Застольный вяло развернулся, точно юла, которая совершает последний оборот перед падением, и направился в свою комнату, но даже теперь Великовский продолжал кричать ему вслед, то и дело перемежая слова оскорблениями.
– Поживей, слышите! Я вам за эту халатность проходу теперь не дам, – он вдруг ткнул на нас пальцем, – всем вам!..

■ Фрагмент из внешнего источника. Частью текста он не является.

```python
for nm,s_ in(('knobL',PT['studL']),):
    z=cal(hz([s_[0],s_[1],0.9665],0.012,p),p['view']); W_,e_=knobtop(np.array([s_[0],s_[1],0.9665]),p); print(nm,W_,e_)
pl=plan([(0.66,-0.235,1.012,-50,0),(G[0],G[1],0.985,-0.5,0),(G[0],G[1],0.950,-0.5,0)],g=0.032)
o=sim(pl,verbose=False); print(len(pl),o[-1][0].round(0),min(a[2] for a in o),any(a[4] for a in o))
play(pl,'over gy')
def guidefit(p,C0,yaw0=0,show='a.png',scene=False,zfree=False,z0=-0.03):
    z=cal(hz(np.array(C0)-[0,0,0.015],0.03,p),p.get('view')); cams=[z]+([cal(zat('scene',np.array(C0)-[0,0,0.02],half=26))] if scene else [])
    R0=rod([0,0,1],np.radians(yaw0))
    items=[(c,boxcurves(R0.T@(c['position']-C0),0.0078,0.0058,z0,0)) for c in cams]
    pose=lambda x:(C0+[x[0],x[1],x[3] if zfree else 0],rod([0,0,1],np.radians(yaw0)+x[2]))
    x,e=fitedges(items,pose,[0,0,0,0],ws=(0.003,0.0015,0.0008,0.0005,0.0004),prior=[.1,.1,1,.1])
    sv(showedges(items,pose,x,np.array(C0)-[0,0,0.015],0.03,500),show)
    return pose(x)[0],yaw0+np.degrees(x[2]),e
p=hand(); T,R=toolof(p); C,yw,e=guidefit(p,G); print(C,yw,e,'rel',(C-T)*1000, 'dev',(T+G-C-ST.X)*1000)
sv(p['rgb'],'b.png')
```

Его щеки сделались пунцовыми – можно было даже подумать, что они краской намазаны, – рот искривился и по форме напоминал растекшееся гуашевое пятно – ну, вы, в общем, понимаете – вид у него был гадостный, попросту ядовитый; у меня даже образовалась горькая слюна, которую так и хотелось сплюнуть ему в рожу.
Он все продолжал орать, даже тогда, когда Застольный уже принес ему увесистую картонную папку, и в это время вдруг запел его мобильный телефон; Великовский вытащил его из брюк и вдруг как брякнет об пол.
– Вот мне уже министр звонит! И как теперь, черт побери, мне разговаривать с ним? Как я ему отвечу, вы хоть подумали, а? – Великовский воздел руки к потолку, будто взывал к Господу Богу, – разгильдяи! Вы тут будете развлекаться, а я должен за вас работать…
И тут одновременно – (да-да, именно одновременно, обратите на это внимание!) – произошло вот что: мы с Фриляндом отделились от общей группы, бок о бок прошли по коридору в прихожую и, миновав Застольного и приперев орущего чиновника к стенке, разом нанесли ему два сокрушительных удара в оба глаза. Теряя сознание, он сполз по стене примерно так же, как делает это героиня мыльной оперы от несчастливой любви.